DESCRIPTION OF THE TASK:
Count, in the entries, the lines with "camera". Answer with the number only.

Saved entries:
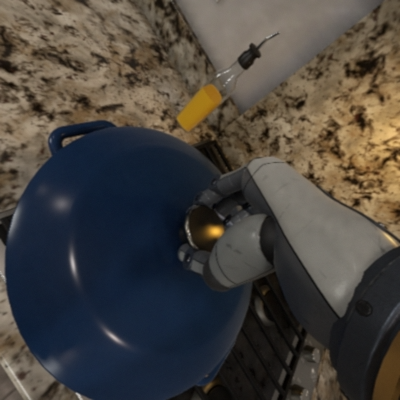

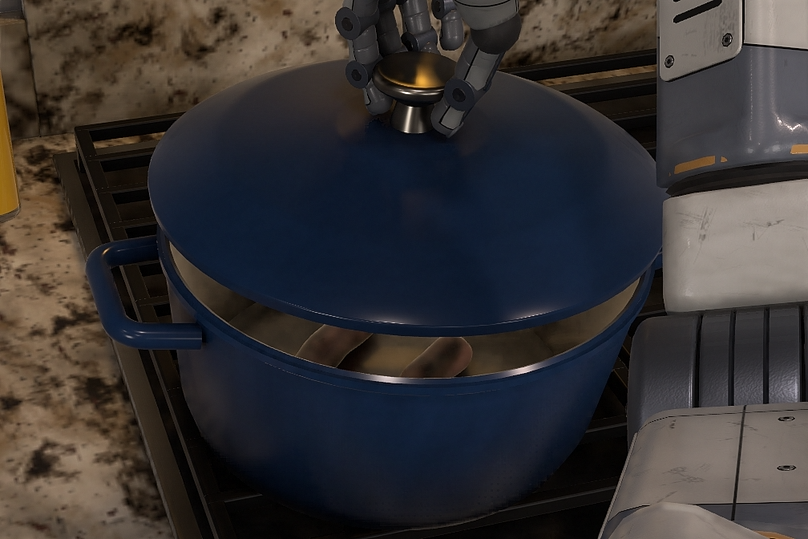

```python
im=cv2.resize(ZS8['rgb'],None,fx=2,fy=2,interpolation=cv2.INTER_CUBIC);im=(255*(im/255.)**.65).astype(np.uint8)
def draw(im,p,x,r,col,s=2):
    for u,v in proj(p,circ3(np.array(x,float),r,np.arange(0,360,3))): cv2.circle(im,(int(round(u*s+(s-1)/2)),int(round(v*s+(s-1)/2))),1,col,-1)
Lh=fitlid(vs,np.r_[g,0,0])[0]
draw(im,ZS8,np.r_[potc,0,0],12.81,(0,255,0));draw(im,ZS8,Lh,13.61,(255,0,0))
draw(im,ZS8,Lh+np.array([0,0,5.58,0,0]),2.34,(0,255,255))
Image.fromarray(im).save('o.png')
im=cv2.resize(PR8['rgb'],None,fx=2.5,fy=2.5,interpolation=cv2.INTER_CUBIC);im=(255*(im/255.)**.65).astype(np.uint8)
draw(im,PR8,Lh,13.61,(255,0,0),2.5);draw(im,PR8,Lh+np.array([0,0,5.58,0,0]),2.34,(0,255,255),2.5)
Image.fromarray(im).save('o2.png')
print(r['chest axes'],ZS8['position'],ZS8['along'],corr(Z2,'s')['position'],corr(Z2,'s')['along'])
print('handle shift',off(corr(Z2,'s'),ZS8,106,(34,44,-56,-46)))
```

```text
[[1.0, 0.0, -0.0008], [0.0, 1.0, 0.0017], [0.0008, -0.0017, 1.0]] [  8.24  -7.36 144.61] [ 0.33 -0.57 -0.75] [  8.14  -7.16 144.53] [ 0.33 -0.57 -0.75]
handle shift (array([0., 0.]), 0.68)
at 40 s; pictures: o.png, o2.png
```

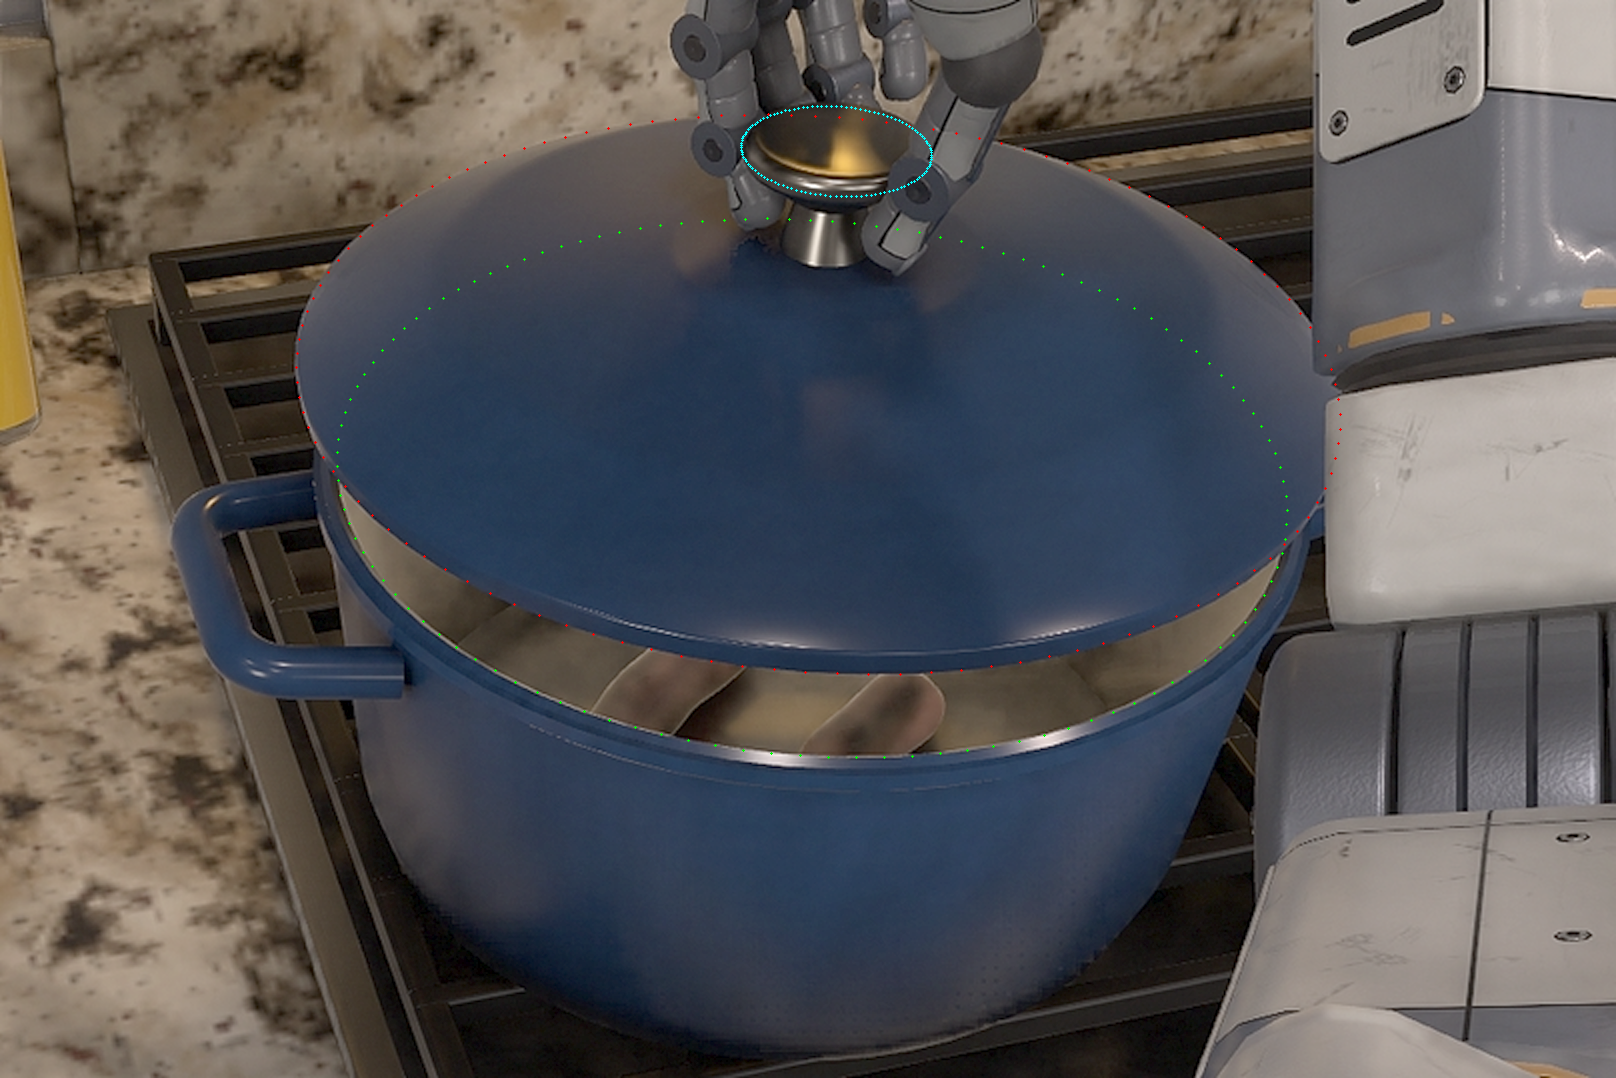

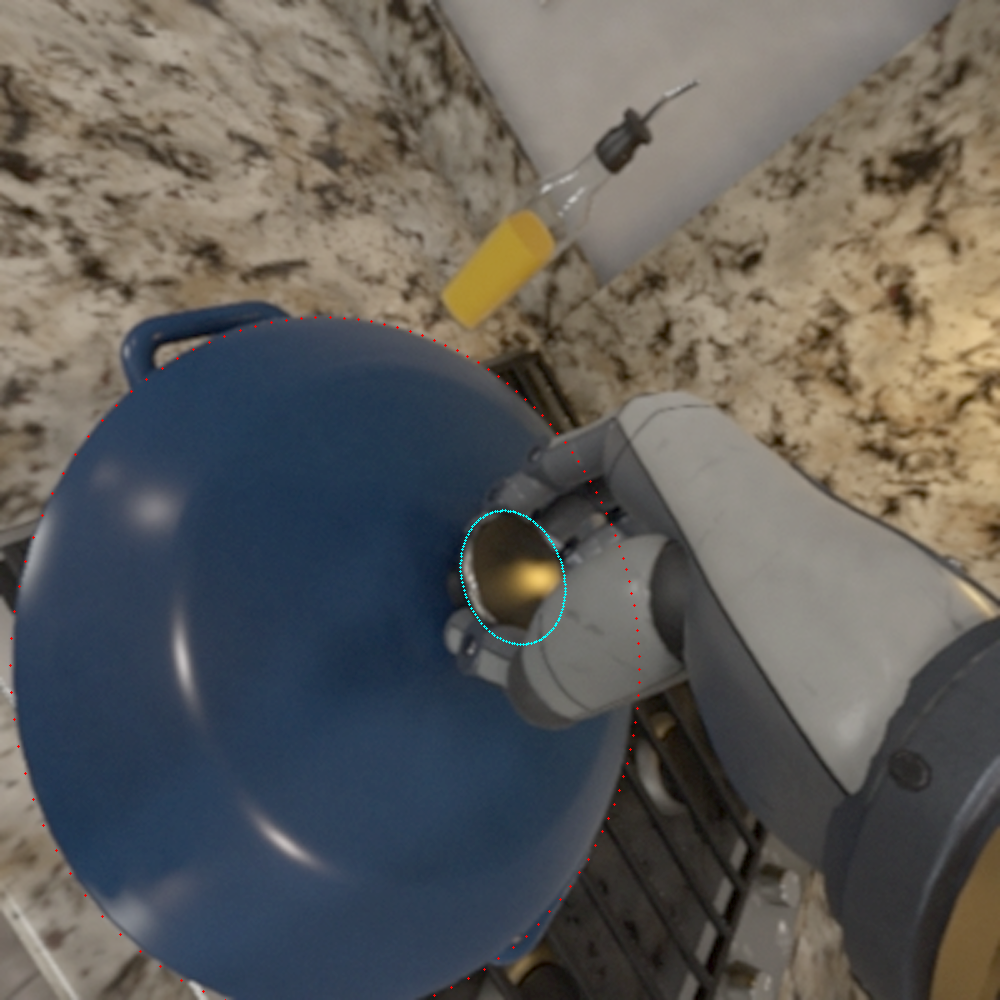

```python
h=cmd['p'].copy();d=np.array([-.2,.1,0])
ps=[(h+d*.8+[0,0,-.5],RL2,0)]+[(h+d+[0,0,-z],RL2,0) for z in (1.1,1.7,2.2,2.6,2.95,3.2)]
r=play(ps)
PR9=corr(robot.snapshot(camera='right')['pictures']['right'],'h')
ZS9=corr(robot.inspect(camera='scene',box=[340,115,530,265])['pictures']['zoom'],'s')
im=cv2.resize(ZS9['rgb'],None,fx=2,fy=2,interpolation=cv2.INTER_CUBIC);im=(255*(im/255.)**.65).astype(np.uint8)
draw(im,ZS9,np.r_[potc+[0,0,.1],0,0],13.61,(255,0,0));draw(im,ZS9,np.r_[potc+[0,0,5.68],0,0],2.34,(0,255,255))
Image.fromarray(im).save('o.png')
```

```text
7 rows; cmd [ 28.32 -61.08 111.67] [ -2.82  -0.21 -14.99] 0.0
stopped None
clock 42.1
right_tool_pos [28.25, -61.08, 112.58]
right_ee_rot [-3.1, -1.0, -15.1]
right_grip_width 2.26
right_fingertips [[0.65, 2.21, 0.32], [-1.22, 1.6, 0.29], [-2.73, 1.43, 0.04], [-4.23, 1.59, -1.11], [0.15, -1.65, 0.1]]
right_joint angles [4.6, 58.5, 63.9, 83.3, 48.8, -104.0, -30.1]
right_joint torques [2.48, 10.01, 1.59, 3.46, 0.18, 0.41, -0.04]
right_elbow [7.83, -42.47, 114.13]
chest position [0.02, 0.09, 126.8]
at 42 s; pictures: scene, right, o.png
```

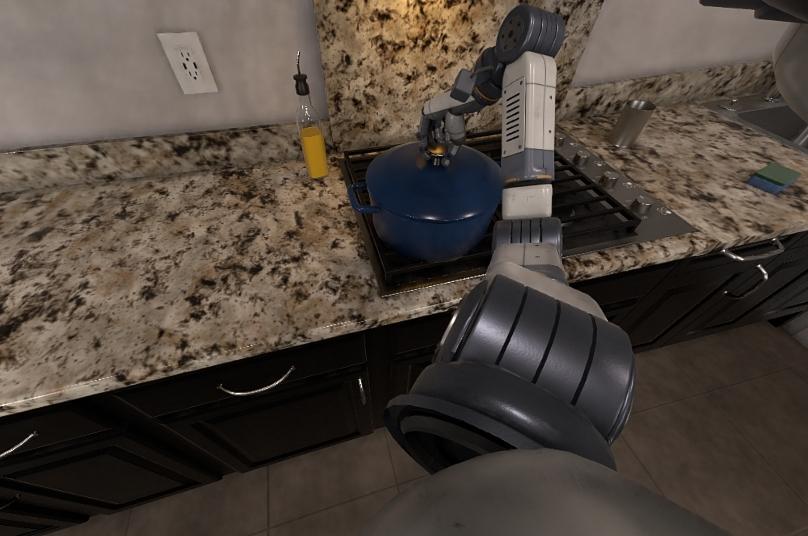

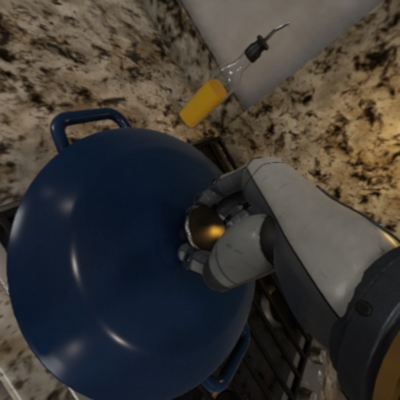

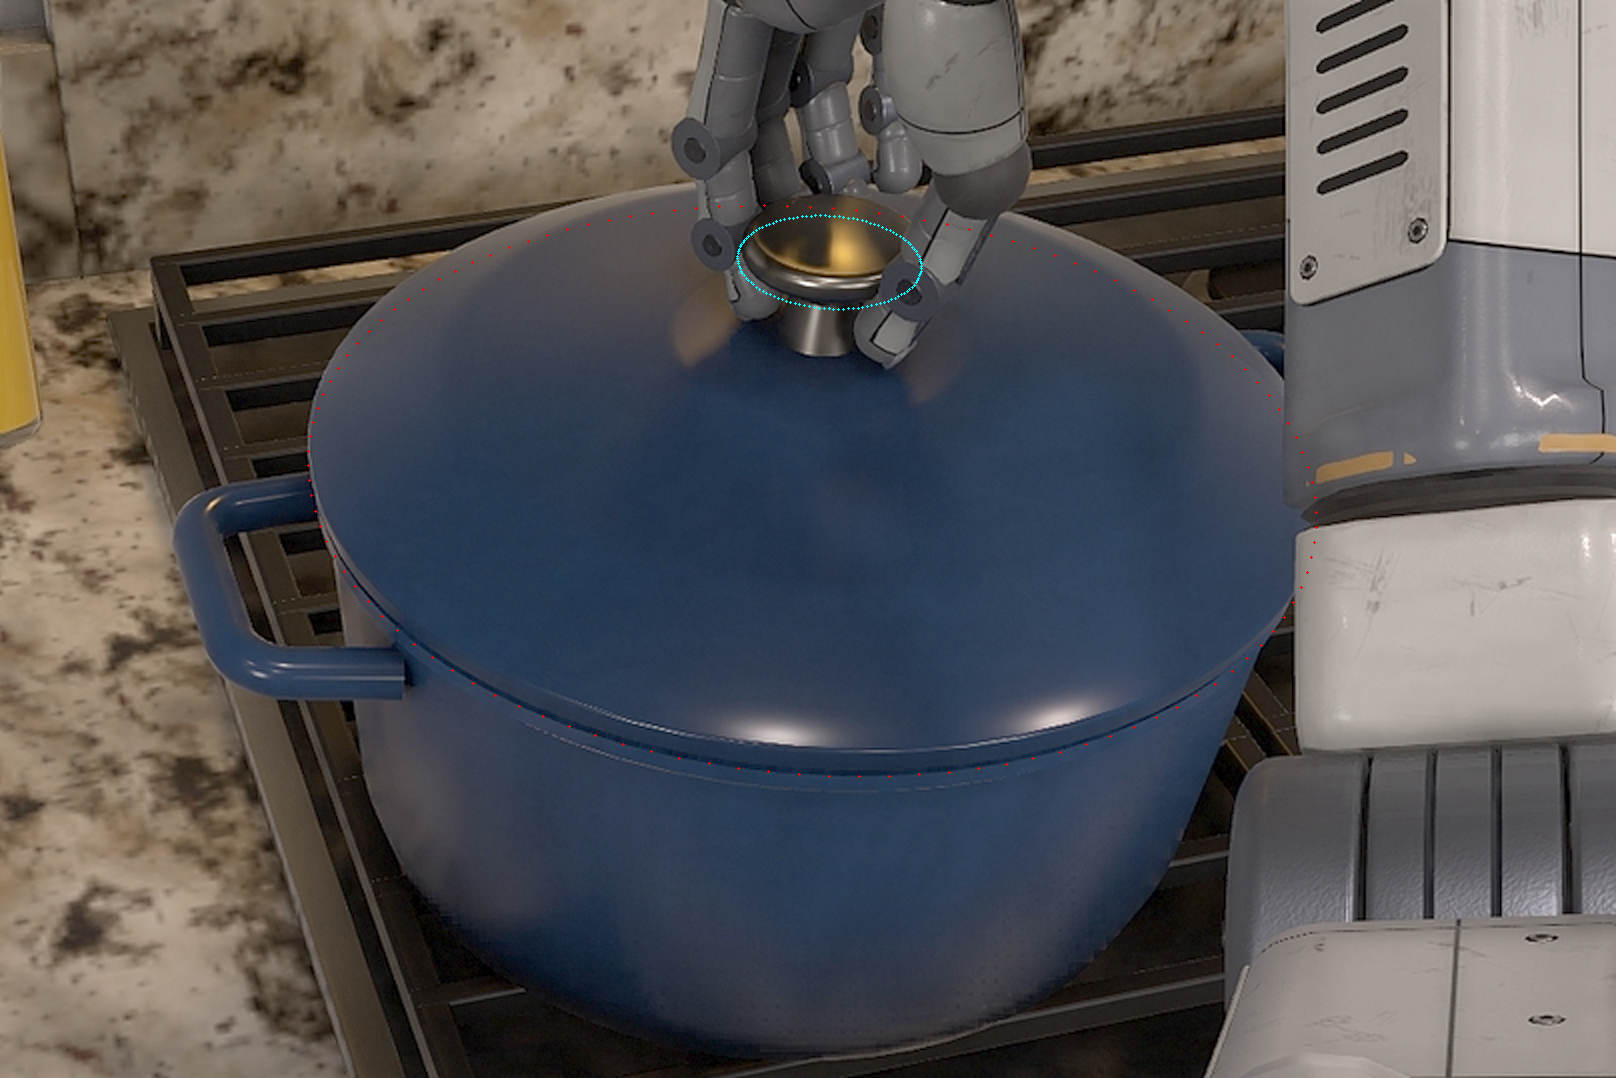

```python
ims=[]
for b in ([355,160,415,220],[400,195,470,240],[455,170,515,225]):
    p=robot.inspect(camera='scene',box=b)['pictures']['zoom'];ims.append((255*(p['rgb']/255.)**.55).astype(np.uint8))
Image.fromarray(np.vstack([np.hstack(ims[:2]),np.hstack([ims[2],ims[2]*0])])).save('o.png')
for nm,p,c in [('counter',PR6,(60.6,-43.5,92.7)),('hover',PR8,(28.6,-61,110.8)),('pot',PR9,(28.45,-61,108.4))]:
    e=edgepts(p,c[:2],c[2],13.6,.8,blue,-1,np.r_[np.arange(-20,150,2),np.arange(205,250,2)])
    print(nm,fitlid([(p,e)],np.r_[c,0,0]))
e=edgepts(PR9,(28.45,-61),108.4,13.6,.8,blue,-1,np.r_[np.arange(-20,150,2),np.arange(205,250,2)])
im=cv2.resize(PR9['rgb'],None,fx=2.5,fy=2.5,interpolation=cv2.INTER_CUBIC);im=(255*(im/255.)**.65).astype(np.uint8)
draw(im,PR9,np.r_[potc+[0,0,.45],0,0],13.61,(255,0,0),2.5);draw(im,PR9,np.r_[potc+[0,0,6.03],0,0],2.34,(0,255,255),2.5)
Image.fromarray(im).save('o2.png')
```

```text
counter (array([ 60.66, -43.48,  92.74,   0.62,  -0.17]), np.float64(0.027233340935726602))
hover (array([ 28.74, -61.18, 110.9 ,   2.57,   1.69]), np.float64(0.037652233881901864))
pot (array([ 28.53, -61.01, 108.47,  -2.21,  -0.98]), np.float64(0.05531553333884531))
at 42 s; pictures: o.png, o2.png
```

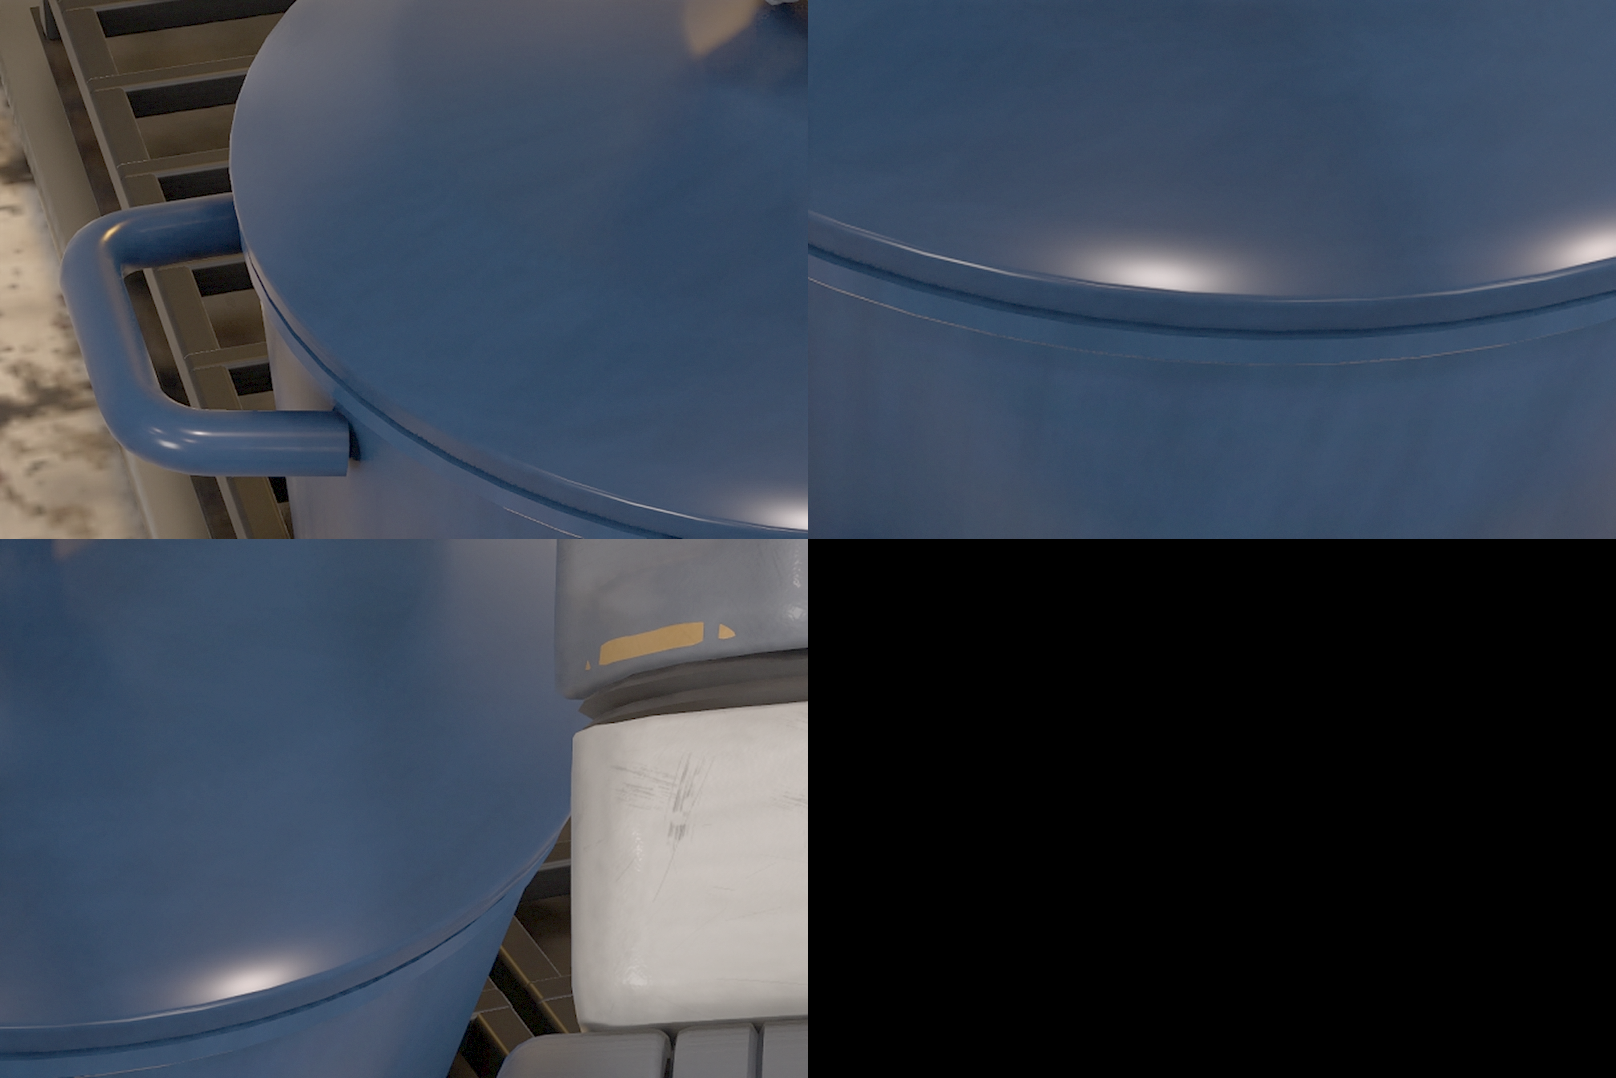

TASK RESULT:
3